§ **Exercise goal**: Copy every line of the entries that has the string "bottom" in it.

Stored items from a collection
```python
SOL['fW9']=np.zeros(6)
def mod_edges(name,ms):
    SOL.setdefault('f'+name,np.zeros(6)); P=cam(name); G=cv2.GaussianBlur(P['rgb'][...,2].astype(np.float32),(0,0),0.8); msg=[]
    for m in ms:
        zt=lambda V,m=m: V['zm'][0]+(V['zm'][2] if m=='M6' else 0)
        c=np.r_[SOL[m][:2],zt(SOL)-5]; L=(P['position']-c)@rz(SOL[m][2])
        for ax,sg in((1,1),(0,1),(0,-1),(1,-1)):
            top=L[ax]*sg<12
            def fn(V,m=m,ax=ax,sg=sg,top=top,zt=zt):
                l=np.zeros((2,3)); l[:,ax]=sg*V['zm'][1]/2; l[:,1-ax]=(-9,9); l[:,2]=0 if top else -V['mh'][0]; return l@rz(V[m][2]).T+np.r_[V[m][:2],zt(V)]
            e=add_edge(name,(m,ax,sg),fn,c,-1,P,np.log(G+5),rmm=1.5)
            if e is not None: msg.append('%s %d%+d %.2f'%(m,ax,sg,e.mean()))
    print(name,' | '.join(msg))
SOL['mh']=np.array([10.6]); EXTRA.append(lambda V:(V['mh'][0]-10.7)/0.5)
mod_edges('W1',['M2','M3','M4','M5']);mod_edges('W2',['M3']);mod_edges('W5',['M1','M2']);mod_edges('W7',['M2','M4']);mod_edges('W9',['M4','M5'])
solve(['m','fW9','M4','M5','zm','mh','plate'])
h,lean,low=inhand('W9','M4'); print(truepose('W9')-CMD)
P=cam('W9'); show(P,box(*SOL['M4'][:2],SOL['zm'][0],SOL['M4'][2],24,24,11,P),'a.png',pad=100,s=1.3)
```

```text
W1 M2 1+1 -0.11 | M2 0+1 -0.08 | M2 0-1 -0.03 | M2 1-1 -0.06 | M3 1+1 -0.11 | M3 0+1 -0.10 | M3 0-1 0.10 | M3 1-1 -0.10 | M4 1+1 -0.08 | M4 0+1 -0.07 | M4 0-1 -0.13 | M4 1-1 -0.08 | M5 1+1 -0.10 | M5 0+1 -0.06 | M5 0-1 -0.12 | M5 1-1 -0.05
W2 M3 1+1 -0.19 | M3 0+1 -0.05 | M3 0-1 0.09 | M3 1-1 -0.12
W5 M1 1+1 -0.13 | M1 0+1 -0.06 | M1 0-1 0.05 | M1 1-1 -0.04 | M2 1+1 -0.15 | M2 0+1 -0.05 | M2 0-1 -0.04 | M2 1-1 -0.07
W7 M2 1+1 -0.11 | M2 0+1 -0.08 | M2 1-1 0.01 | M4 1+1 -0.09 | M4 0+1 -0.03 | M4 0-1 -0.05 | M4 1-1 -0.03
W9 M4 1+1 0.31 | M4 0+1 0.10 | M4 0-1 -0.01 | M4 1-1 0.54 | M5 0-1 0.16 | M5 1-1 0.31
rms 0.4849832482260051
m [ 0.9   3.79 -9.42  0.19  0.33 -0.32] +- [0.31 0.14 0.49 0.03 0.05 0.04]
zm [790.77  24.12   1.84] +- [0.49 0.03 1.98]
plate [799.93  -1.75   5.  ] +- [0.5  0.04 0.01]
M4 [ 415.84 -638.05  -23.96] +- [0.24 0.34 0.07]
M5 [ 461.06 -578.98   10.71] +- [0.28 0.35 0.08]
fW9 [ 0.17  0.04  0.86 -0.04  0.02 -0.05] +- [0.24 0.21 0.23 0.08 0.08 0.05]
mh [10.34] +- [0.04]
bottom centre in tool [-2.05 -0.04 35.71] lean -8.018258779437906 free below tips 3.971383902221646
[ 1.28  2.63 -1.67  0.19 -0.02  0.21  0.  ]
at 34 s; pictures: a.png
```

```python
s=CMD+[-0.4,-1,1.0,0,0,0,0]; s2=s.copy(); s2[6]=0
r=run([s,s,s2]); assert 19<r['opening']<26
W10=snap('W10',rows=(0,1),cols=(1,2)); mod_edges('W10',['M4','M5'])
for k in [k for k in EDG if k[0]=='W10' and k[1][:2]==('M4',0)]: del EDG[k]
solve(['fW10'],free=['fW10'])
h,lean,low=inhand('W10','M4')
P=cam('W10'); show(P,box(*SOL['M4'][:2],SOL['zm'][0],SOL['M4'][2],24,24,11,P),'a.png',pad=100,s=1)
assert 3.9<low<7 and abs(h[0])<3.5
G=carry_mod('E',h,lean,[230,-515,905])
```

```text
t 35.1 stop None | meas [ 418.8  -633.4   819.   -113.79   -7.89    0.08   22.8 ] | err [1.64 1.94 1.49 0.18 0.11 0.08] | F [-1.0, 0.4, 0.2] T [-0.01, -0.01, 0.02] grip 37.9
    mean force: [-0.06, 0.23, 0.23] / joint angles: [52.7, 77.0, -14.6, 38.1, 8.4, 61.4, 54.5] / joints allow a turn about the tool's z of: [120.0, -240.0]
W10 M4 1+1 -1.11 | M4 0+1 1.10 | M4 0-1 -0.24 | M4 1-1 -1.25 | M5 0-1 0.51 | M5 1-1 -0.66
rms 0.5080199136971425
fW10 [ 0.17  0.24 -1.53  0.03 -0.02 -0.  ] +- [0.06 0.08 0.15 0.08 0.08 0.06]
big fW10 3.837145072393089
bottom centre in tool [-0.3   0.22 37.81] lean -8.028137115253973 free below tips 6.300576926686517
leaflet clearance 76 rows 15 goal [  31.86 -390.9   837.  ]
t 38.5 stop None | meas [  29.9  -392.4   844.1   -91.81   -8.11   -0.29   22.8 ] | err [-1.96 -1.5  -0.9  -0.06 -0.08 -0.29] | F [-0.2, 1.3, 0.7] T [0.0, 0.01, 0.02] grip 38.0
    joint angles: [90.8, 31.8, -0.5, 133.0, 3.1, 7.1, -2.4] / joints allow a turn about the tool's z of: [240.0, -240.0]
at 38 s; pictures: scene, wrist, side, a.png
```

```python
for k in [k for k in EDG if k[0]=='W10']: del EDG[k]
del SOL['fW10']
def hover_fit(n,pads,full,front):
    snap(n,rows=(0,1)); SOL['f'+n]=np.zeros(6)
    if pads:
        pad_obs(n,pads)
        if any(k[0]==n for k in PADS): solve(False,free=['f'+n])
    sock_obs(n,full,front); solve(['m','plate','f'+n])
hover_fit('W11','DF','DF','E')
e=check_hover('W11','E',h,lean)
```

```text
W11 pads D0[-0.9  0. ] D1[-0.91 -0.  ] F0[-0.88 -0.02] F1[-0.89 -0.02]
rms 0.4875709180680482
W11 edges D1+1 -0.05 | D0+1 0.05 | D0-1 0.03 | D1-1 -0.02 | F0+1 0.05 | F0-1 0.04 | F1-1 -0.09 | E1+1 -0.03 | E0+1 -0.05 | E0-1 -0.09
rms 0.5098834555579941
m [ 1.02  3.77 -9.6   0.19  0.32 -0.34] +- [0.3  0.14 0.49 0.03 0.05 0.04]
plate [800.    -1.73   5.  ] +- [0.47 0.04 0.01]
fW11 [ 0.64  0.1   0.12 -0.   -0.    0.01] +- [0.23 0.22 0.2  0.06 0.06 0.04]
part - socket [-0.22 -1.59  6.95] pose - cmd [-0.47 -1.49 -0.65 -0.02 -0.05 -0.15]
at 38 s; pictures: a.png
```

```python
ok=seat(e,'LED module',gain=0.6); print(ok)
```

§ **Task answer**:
bottom centre in tool [-2.05 -0.04 35.71] lean -8.018258779437906 free below tips 3.971383902221646
bottom centre in tool [-0.3   0.22 37.81] lean -8.028137115253973 free below tips 6.300576926686517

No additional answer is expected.